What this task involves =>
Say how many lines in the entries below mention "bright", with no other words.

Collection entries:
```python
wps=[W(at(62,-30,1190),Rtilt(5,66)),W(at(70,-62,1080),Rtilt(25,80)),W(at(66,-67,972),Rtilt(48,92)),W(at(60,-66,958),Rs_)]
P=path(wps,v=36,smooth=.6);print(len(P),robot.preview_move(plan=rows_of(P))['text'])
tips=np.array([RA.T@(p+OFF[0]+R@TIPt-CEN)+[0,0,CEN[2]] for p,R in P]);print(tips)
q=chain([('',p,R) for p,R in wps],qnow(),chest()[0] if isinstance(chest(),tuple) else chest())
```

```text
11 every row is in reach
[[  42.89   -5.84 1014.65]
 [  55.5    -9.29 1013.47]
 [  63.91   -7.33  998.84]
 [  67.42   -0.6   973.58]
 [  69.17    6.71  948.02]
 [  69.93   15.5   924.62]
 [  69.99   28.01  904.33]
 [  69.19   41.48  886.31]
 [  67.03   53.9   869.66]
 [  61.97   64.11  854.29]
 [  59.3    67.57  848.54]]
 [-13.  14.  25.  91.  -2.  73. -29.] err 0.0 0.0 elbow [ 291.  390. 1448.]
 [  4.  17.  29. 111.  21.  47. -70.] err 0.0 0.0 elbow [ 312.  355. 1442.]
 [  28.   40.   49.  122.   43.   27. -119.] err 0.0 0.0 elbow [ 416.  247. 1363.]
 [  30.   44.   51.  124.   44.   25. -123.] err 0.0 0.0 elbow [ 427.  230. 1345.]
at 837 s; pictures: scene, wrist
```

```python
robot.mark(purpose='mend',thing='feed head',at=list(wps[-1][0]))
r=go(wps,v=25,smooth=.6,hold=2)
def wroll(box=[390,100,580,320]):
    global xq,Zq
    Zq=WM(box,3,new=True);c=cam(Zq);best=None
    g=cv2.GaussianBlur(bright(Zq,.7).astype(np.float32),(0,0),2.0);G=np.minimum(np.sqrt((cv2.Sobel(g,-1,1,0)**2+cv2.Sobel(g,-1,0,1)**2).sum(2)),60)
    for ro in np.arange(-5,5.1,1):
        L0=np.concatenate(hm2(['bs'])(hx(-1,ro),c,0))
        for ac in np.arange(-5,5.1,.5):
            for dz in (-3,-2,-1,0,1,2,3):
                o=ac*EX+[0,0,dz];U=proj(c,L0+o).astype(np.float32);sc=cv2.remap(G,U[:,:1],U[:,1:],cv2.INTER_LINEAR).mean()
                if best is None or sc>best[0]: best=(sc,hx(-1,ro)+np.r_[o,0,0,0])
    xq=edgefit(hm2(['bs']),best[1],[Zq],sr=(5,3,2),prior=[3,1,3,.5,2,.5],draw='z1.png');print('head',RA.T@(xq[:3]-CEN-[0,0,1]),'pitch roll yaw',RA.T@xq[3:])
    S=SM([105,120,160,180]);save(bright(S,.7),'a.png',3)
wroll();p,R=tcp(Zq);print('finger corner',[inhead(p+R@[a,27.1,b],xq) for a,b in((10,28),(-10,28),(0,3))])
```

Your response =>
2